Когда ему было три года, они с семьёй отдыхали в Испании и плавали на маленькой лодочке в китовом заповеднике у испанского острова Гомера. Костя само путешествие не помнил, а вот фотографии маленького себя, смотрящего с маминых рук на кита, плывущего рядом с лодкой, помнил и очень любил. Уже позже, прямо перед тем, как он пошёл в школу, первым фильмом, на который они сходили в кино всей семьей, для Кости стали «Океаны». Фильм так впечатлил его, что вплоть до второго класса он на любимый взрослыми идиотский вопрос «кем ты хочешь стать, когда вырастешь» отвечал «морским биологом».
Так вот. Тогда, в его детстве, папа совсем не рассердился и объяснил, что на самом деле это выражение совсем не про настоящих китов — так говорят, когда на пути встречается огромная сложность или дело, которое кажется совершенно неподъёмным. Как кит. Тогда это большое дело надо разделить на много маленьких и начать делать их — шаг за шагом. Кусочек за кусочком. И так сразу всё получится.
Сидя в пустой тёмной кухне, Костя подумал, что пришло время есть кита. Раз он не может сейчас придумать, как решить их самую большую проблему — а Костя не сомневался, ответ на этот вопрос не знает не только Сева, но и все взрослые, оставшиеся в Москве, — то надо разделить её на несколько маленьких и начать решать их. Несмотря на то, что ему было ужасно страшно даже об этом думать, Костя понимал, как важно им с Севой узнать, что же именно происходит снаружи. От этого напрямую зависела их безопасность.
Он собрался с духом, встал, отдёрнул штору в окне на кухне и встал на подоконник — так ему была видна большая часть двора. Он насчитал 14 тел. Это были те из их соседей, кто поддался общей истерии и прыгнул. Костя с ужасом смотрел на изломанные тела, на кровь, испачкавшую их классную детскую площадку. Квартира, которая загорелась утром, выгорела целиком, но удивительным образом огонь не пошёл дальше — четыре чёрных окна на девятом этаже хищно смотрели на Костю из темноты.

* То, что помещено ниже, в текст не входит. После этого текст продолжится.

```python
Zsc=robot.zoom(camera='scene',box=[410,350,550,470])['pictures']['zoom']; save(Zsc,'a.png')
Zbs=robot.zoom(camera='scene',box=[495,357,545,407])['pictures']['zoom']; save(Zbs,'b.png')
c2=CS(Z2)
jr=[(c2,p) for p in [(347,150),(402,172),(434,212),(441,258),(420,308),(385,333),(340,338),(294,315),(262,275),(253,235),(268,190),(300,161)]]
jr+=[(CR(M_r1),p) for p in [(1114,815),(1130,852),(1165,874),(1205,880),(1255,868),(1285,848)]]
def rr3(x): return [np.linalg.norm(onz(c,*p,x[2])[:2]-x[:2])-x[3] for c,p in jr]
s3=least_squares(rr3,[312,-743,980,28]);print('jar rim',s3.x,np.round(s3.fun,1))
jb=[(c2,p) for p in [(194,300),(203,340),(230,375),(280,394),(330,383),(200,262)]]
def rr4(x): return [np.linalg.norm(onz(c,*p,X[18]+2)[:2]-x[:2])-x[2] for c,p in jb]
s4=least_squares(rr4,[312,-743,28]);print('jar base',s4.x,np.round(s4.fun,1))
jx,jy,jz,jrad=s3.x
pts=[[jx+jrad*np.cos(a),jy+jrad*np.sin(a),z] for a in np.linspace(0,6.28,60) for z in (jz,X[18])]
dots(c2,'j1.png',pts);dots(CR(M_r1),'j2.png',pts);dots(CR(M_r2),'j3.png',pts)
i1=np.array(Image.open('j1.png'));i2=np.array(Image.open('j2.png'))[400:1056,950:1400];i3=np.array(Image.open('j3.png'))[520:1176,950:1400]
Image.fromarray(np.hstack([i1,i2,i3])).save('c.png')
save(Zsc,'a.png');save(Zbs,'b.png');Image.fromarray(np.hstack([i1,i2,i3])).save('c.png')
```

Костя слез с подоконника и пошёл к другому окну, из которого утром они видели танк. Танк стоял на прежнем месте, но люк его башни был открыт. Поскольку вокруг всё было и так завалено телами заражённых, невозможно было определить, сумел ли кто-то из экипажа спастись или же они так и остались лежать в этой открытой братской могиле. Косте было очень страшно смотреть на танк и тела, ему хотелось поскорее задёрнуть занавеску. Но раз уж он решил сделать это дело, то он доведёт до конца.
За те десять минут, что Костя смотрел на танк и окрестности, на улице никто не пошевелился. Иногда моргал уличный фонарь, но он и в обычное время так делал. Необычным же было другое обстоятельство — за все десять минут Костя не увидел ни одной птицы, хотя раньше на их улице бесконечно встречались и голуби, и воробьи, и вороны, а сейчас — пустота и тишина.
Наконец он задёрнул занавеску. Теперь надо было посмотреть из окна в спальне родителей. Оно смотрело на другую сторону дома. Может, там Костя увидит что-то важное?
Идти в родительскую комнату очень не хотелось, не хотелось думать о них, чувствовать запах, который они оставили после себя… Костя тихонько заплакал, но всё-таки пошел. Переступил порог спальни, вдохнул запах — папина классная туалетная вода, которой он всегда брызгался, если ему предстояла важная встреча. Древесный, немного терпкий запах — Косте он так нравился, что в дни папиных встреч он особенно часто старался его обнимать, чтобы нанюхаться вдоволь. Мамин крем для рук, запах их дыхания, который не выветрился ещё из комнаты. Костя старался идти тихо, как будто родители были здесь и их нельзя было разбудить.